Sol's unresisting head snapped back and forth against the boards. His lids were heavy, his eyes listless, his energy so sapped he had not enough left to curse the guards. He could see the boy, eyes swollen from weeping, but the child's face had a gauzy, pointillist quality. He thought of Hans. He is drinking honey wine with Emanuel, he told himself, deliberately confusing reality with the vision of Ethiopia.

"Don't you know what's happening to you!" the boy screamed. "You're willing yourself to die."
  

Yes, Sol thought. He was becoming
Schmuckstück
--costume jewelry--an ornament bejeweled by sores.

"Please be Herr Freund again," Misha begged. "Please don't die! I don't want the ghost inside you to jump into me!"

With slowly mounting resolve, Sol pulled himself away from the opiate of introspection. "What could you know of ghosts?" he asked Misha.

"Everything."

Misha's gesture took in the world. Solomon smiled. Even here, now, lost among the forgotten souls of Sachsenhausen, childhood encompassed enviable absolutes. "Why would my...
ghost
choose to go to you?"

"If I were right next to you and you were dying," the boy said, "it would come to me. I know about dybbuks. They're evil dead people, ones whose dreams we live in."

"If you believe in such things, Misha, you must stay away from me."

Though clearly terrified, the boy shook his head.

Even in his state of apathy, Solomon knew the urgency of the boy's fear of dybbuks--those souls unable to transmigrate to a higher world because of the enormity of their sins; souls that sought refuge in the bodies of living persons, causing instability, speaking foreign words through their mouths. He remembered begging his mentor, Beadle Cohen, to help him exorcise the dybbuk. The beadle had led him, instead, to the Kabbalah.

"You are strong, Solomon,
" the beadle insisted.
"The dybbuk has opened doors for you to see what other men cannot. Continue to be strong and it will leave as it came. Meanwhile, try to understand its message."

Why had that alien and separate personality cloven to him! If he were guilty of some secret sin that had created an opening for the unquiet soul to enter his own, it was one committed without knowledge or malice. Now, at nearly thirty, he believed that goodness rested in a single tenet of life--in treating your fellow man as you would be treated. Had that been his sin? Had he, at not quite thirteen, neglected to live by that creed?

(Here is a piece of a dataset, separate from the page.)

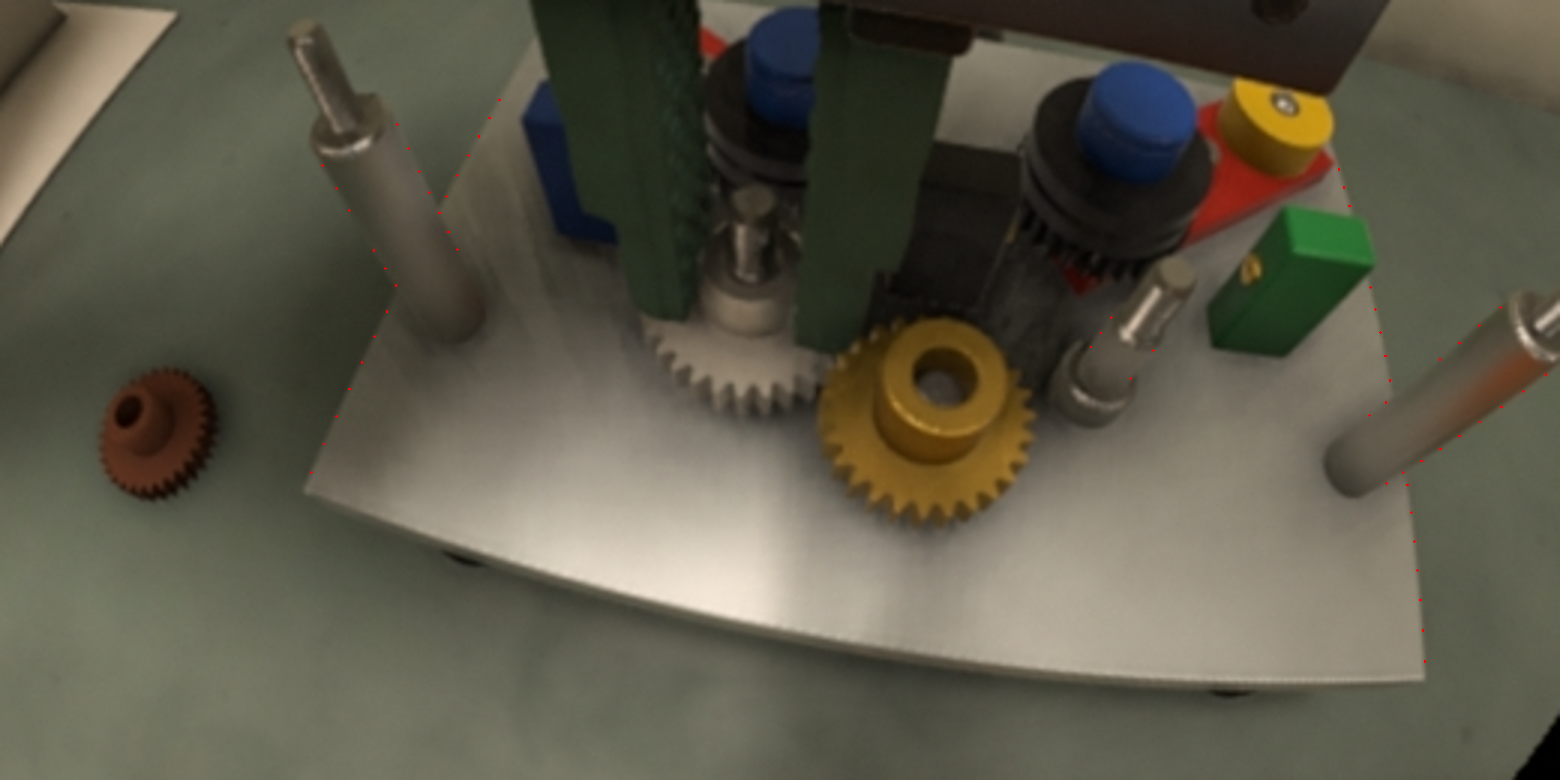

Taking pity on the child, Sol let himself be led to Hans' bunk. They lay down together. Misha put his head on Sol's shoulder. A tear pressed out of his right eye and trickled down his cheek. He swiped at it angrily, as if it had no right to be there and prove him human.

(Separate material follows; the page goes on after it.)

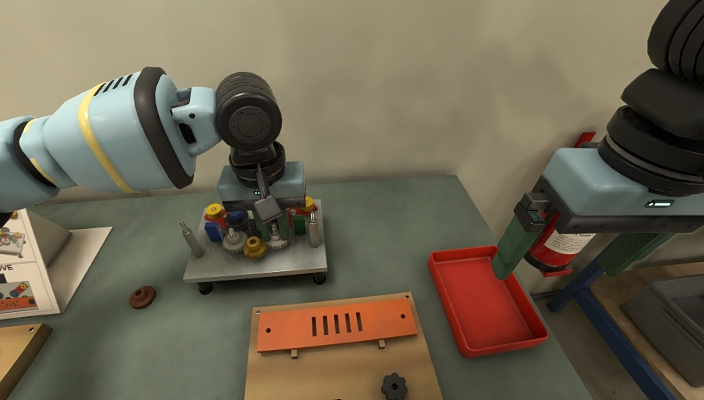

Sol wanted to cry with him, but who was he to allow himself that luxury? He was nothing special, nor was his suffering. He closed his eyes and held them shut. He wanted nothing more of this world. "Tell me exactly what you meant just now," he whispered.

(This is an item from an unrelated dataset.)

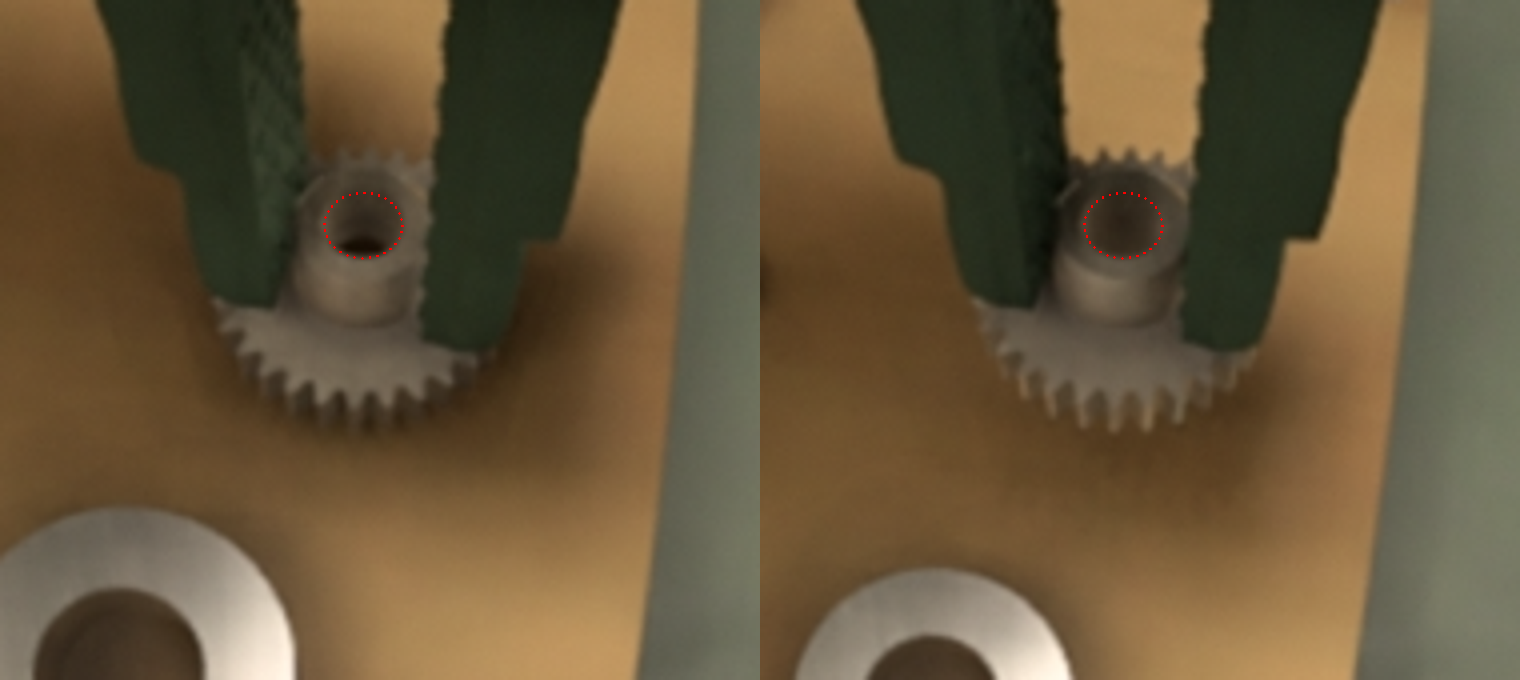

"My papa is...was a rabbi. One time a man came to the house so Papa could get rid of the ghost-thing inside him. Papa called it a dybbuk."

"What makes you think I have a dybbuk inside
me?"

"Your eyes are strange, like his," the child said. "Papa said the man saw things we could not see. Heard them too. You know. Inside his head. Things from the past and from the future."

Sol thought again about the recurring figures in his visions: the Ethiopian Jew, his black head bald but for the crown of hair that looked like a
yarmulke;
an old man and a woman, robed in tattered blankets and bent over a steaming tea pot; an infant held up to a horned totem by a disembodied brown hand. He knew of no such men, no such baby, no such realities. And the other visions, like Göring talking about something called critical mass, or experiments on the mummified corpse of an ancient Hebrew.